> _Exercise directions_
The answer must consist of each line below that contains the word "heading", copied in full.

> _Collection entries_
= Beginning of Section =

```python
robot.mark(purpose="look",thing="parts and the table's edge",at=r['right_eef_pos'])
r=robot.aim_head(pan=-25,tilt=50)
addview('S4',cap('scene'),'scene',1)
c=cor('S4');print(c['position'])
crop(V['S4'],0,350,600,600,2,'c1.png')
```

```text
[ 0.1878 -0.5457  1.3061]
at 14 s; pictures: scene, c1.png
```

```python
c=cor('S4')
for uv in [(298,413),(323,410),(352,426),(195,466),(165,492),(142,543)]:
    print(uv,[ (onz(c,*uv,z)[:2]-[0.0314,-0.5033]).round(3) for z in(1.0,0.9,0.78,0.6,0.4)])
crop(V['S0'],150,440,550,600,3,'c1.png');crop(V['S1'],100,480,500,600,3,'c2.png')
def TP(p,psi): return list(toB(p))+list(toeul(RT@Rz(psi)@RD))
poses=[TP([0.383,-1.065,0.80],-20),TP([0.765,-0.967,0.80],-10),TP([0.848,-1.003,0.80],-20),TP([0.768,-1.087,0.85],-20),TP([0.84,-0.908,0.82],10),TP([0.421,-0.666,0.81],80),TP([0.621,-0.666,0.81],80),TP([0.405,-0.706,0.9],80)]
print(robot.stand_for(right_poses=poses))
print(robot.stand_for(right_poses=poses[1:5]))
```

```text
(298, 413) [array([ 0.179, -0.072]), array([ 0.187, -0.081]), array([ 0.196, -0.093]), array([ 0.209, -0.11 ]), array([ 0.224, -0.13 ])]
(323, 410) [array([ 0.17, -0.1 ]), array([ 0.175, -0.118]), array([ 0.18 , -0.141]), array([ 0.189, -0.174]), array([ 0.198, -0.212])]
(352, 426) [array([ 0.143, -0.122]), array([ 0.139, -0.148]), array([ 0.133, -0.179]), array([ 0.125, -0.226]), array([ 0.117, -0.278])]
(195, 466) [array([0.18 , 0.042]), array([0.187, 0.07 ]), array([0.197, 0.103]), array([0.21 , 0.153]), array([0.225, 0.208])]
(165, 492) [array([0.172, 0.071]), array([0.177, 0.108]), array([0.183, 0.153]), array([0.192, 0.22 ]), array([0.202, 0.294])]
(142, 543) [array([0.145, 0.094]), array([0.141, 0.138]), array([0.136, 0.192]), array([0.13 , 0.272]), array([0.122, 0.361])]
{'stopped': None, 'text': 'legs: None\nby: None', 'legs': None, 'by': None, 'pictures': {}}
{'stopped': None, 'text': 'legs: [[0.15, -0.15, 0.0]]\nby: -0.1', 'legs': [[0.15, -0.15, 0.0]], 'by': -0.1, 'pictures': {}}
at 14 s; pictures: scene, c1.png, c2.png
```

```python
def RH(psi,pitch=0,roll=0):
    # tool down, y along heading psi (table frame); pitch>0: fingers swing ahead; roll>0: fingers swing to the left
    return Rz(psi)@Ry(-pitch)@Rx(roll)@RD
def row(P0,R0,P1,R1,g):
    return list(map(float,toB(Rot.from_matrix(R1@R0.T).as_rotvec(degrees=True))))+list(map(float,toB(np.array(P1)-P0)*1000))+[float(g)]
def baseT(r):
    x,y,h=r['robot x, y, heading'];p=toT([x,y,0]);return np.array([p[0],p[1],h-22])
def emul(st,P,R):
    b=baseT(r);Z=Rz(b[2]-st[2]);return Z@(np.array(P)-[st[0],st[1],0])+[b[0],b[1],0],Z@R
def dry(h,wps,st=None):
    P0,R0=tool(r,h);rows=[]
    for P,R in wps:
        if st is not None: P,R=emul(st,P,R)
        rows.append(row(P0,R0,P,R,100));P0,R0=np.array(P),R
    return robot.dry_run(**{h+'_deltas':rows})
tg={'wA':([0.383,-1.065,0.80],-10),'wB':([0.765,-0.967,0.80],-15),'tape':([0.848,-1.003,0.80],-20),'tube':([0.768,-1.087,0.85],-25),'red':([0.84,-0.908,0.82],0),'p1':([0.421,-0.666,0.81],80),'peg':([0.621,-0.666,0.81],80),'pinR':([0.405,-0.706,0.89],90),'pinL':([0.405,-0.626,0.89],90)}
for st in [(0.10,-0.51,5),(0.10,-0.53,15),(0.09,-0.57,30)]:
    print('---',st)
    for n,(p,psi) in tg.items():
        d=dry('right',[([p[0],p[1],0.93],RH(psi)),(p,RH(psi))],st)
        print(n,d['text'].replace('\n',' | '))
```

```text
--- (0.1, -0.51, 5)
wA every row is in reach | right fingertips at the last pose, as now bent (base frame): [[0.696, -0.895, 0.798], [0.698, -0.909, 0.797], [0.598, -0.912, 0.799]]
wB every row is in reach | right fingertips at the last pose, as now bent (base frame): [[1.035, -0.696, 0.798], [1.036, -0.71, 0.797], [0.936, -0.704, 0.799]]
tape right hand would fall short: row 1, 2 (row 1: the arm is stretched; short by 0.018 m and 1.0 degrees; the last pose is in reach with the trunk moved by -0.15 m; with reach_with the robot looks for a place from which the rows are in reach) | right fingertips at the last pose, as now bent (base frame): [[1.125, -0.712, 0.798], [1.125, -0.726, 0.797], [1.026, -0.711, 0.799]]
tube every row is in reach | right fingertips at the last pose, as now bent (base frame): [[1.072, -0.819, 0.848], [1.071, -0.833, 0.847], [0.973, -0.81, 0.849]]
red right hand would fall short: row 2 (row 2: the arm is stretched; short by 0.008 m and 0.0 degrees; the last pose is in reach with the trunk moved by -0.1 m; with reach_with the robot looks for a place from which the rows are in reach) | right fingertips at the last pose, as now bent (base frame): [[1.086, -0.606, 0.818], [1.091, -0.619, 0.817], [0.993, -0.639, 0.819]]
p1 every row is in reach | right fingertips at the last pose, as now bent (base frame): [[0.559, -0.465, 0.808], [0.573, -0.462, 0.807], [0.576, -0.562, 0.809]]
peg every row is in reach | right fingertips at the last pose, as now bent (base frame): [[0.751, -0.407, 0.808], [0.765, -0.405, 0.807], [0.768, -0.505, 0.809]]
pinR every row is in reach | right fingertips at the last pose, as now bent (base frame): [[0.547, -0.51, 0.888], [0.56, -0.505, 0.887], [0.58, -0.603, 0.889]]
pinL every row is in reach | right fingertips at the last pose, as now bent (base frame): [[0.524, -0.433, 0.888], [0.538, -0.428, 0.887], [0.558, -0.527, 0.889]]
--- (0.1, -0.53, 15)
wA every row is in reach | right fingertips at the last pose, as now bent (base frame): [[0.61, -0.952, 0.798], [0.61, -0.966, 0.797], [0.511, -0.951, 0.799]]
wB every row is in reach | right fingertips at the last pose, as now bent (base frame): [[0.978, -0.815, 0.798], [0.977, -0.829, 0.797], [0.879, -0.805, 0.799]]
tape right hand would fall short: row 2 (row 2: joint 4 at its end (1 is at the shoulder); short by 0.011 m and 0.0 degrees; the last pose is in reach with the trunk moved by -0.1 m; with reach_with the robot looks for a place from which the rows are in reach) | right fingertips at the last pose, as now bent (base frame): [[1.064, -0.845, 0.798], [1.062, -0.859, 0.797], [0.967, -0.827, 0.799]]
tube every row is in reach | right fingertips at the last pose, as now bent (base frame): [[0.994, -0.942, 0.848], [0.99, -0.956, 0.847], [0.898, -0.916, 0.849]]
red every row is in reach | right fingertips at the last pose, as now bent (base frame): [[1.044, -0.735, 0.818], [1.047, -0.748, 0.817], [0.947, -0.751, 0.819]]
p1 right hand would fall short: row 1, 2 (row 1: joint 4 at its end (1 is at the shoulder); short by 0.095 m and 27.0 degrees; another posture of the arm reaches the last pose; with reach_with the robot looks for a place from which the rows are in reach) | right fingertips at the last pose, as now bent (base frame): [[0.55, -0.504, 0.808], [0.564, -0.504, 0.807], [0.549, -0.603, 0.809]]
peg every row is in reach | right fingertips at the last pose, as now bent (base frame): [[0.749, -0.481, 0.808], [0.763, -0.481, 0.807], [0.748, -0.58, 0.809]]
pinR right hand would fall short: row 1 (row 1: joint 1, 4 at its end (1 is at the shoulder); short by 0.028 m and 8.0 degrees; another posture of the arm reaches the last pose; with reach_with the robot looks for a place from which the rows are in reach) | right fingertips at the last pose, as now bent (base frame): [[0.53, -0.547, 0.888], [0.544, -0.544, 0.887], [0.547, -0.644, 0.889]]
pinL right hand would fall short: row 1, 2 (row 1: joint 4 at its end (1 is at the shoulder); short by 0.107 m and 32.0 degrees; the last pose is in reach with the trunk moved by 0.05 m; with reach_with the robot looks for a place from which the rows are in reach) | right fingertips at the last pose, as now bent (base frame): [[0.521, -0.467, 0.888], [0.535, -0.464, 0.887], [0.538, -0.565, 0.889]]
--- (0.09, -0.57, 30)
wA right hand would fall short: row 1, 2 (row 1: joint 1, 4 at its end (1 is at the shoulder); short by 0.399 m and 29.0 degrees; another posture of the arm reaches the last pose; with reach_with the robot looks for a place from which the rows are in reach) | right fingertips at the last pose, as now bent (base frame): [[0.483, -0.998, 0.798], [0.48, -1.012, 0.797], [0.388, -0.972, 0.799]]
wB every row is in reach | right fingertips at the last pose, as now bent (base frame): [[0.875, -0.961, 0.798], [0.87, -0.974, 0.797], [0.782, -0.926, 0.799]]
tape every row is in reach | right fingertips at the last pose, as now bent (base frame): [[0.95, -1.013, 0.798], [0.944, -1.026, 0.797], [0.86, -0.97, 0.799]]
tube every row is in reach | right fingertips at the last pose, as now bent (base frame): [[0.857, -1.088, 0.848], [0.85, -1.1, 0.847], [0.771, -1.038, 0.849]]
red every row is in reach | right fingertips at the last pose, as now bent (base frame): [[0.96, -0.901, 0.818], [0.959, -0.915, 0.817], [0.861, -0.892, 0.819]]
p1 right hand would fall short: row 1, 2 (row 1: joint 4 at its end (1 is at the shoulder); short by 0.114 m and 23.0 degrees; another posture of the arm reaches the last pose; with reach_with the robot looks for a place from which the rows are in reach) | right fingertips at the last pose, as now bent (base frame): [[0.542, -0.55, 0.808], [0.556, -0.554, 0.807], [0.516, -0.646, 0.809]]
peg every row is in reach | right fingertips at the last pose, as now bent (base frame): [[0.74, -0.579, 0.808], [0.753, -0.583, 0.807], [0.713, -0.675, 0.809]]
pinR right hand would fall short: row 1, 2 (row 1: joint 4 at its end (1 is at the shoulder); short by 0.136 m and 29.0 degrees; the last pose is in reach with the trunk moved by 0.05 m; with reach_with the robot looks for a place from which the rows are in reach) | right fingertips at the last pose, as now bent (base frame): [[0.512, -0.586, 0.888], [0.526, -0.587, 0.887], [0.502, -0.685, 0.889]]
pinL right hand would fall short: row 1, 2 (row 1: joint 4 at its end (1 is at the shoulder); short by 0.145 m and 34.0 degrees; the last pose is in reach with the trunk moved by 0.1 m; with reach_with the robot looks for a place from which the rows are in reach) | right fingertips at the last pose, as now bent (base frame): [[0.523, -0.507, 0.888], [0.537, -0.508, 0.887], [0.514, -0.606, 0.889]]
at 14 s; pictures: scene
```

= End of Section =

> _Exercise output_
    # tool down, y along heading psi (table frame); pitch>0: fingers swing ahead; roll>0: fingers swing to the left
    x,y,h=r['robot x, y, heading'];p=toT([x,y,0]);return np.array([p[0],p[1],h-22])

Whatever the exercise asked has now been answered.